Message introductif par Gislhaine Rivet, pour la Ligue des Droits de l’Homme :

« Cher(e)s ami(e)s,

La loi relative aux droits et à la protection des personnes faisant l’objet de soins psychiatriques et aux modalités de leur prise en charge est entrée en vigueur le 1er août 2011.

Cette loi complexe impose la contrainte à tous, aux acteurs de santé comme aux patients. Le manque de moyen humain ou matériel, ajoute encore un peu plus d’incohérence à ce texte.

Face à l’ampleur de cette déconstruction du soin et de l’éthique, et afin de dénoncer cette loi et ses insoutenables déclinaisons, la Ligue des droits de l’Homme vous invite à signer la « Déclaration du 1er août - Citoyenneté, liberté, psychiatrie » lancée par le Collectif Mais c’est un Homme. Ce, afin que l’ensemble des professionnels sanitaires, sociaux ou judiciaires puissent promouvoir la dignité humaine au travers de chacune de leur action.

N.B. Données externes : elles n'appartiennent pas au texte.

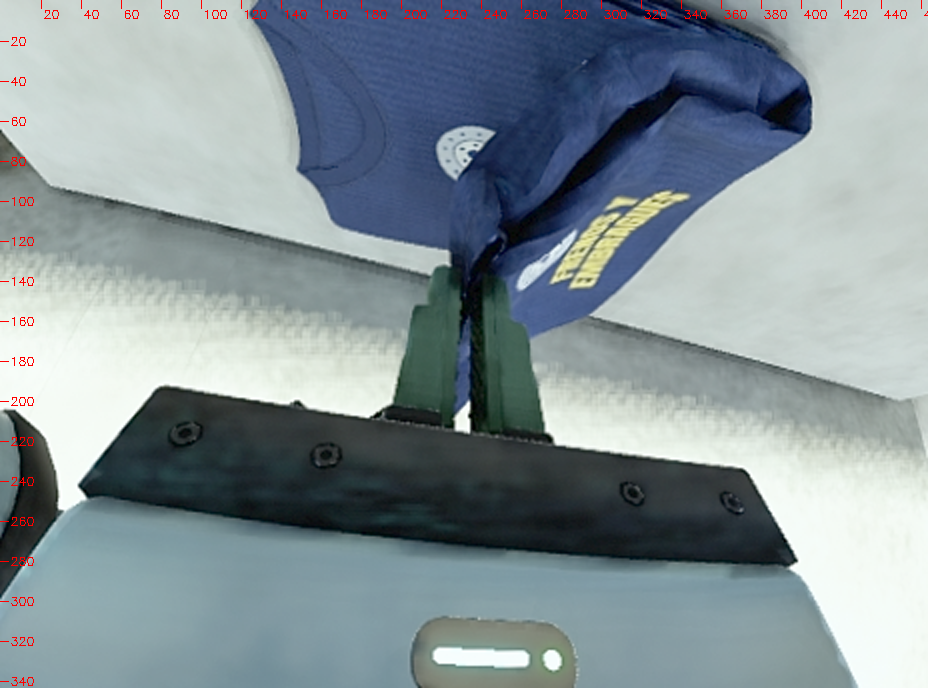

Vous trouverez ci-dessous la « Déclaration du 1er août 2011 — Citoyenneté, liberté, psychiatrie » avec la liste des premiers signataires. Cette déclaration est ouverte à la signature sur le site « Mais c’est un Homme » :
http://www.maiscestunhomme.org/

Bien cordialement

Gislhaine Rivet
Membre du Bureau national de la Ligue des Droits de l’Homme (LDH) et responsable du groupe de travail LDH Santé, bioéthique. »

« Déclaration du 1er août 2011

Citoyenneté, liberté, psychiatrie :
déclaration d’entrée en résistance

La loi du 5 juillet 2011 relative « aux droits et à la protection des personnes faisant l’objet de soins psychiatriques et à leurs modalités de prise en charge » et ses décrets d’application entrent en vigueur. Le mouvement fort de lutte contre cette loi peut et doit se poursuivre après sa promulgation.

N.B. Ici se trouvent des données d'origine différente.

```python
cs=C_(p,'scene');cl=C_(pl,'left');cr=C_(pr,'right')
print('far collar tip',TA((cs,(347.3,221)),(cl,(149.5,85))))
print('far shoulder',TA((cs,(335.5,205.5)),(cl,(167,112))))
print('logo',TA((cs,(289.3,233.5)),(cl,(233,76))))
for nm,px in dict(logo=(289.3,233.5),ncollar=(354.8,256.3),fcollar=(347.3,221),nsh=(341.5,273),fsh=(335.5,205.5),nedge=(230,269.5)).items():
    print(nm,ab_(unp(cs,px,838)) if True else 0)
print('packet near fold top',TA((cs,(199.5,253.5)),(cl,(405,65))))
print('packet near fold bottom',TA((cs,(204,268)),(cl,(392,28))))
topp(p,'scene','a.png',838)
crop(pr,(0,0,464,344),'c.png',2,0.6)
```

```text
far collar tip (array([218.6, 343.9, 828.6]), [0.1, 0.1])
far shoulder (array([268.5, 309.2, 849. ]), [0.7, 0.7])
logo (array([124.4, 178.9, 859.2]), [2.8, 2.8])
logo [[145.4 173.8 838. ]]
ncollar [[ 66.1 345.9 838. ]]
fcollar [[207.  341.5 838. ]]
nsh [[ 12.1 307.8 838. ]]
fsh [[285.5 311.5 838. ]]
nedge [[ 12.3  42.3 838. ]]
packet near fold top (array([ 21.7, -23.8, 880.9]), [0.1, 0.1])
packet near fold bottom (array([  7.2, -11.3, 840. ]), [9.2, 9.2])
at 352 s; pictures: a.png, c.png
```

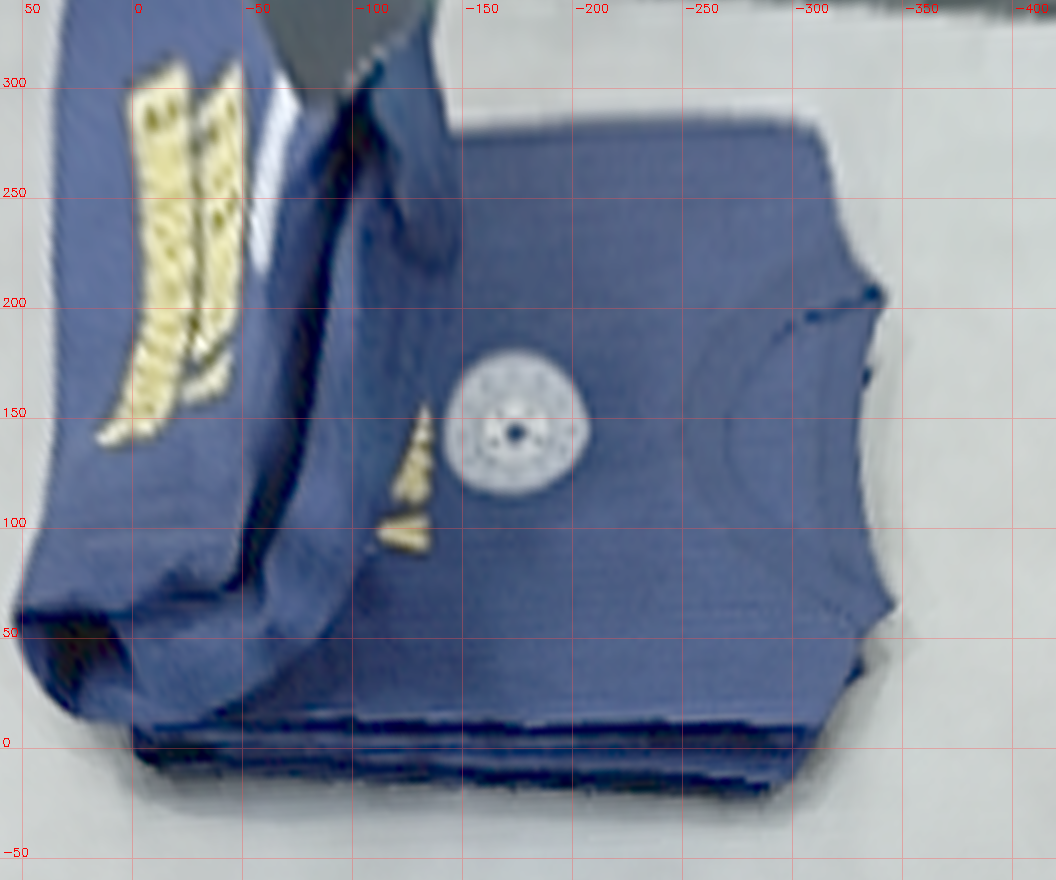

Cette loi — dans la même veine que celles sur les étrangers, l’immigration, la récidive, la rétention de sûreté, la justice des mineurs, la sécurité intérieure, etc. — participe des atteintes considérables portées aux libertés et aux droits sociaux. Elle organise la surveillance sociale des vulnérables et précaires stigmatisés en « classes dangereuses ». À l’exemple du fichage généralisé de tout fauteur de trouble et mauvais élève potentiel, elle ouvre même un « casier psychiatrique » des « malades mentaux », sans véritable « droit à l’oubli ».

Cette loi est fondamentalement inacceptable car elle impose la contrainte et le contrôle social comme organisation du soin en psychiatrie, de l’hôpital au domicile, sous la nouvelle appellation aberrante de soins sans consentement. La position soignante dans sa qualité relationnelle y est dégradée en « expertise de dangerosité », ce qui aggrave la situation actuelle faite de souffrance psychique et de désillusions dans de nombreuses équipes, avec pour résultat d’amplifier les errements de sens du soin à domicile.

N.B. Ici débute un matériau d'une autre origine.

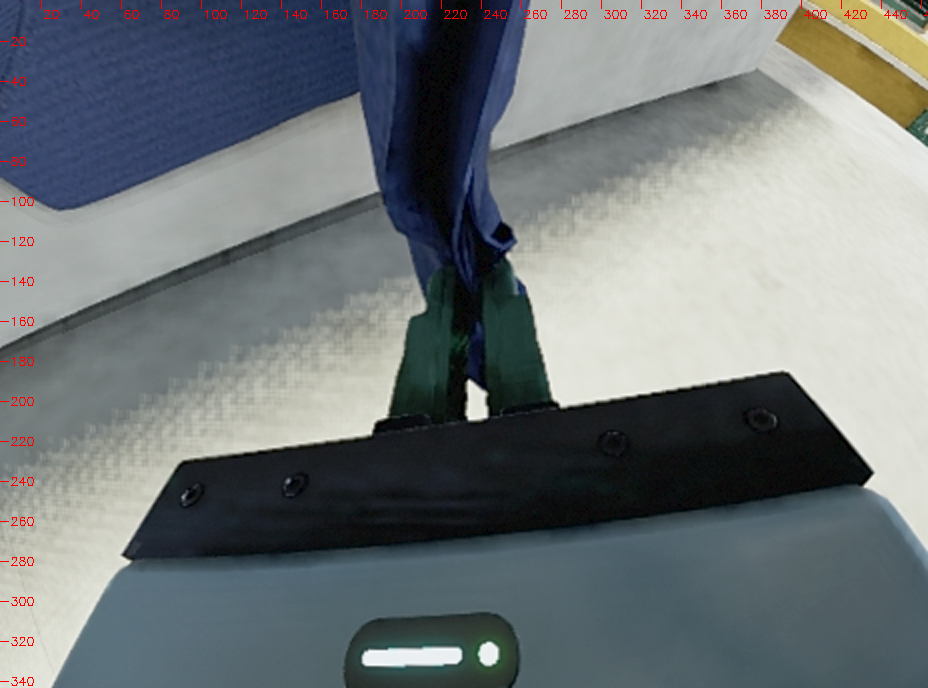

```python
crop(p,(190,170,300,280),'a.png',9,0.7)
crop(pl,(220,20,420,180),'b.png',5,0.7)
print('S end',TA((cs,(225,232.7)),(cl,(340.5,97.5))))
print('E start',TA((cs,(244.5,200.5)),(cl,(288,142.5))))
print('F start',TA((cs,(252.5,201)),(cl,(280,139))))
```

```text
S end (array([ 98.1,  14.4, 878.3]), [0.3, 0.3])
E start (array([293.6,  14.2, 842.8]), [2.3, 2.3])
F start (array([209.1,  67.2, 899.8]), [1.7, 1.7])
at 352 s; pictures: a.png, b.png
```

L’« entrée » en observation et soin se fera désormais par une garde à vue psychiatrique de 72 heures, sans même les garanties arrachées récemment dans le cas de la garde à vue policière.

La psychiatrie contemporaine a remis en cause significativement le grand renfermement. Les luttes organisées par les professionnels, les usagers, les militants des droits de l’homme ont obtenu le développement des droits et mis en cause la légitimité de l’enfermement et du statut d’exception du « fou ».

Nous n’acceptons pas que la psychiatrie et la santé mentale soient embrigadées comme faisant partie des polices de la société. Nous récusons la politique de la peur.

Faisant fi de tout débat sur l’obligation de soin et le droit au refus de traitement, le pouvoir impose des dits « soins sans consentement » jusqu’au domicile : assignation à résidence, programme de soins imposé et appelé à fonctionner sur le mode du chantage ou du marchandage, traitements médicamenteux contraints y compris à domicile, géolocalisation, etc. Nous dénonçons l’hypocrisie du législateur et la duperie de la loi : un véritable soin psychique ne peut se concevoir sans le consentement.

À cette orientation répulsive donnée au soin psychiatrique s’adjoignent les effets et conséquences de la logique entrepreneuriale et de la casse du service public. Nous refusons le type de moyens supplémentaires attribués après le discours d’Antony de décembre 2008 pour « sécuriser ». Nous exigeons une orientation et des moyens qui relancent la psychiatrie de secteur, assurent et pérennisent les pratiques fondées sur l’éthique de la complexité, du prendre soin, de l’accueil, de l’hospitalité, du rôle des tiers sociaux et familiaux, de l’accompagnement, d’une réelle réhabilitation, …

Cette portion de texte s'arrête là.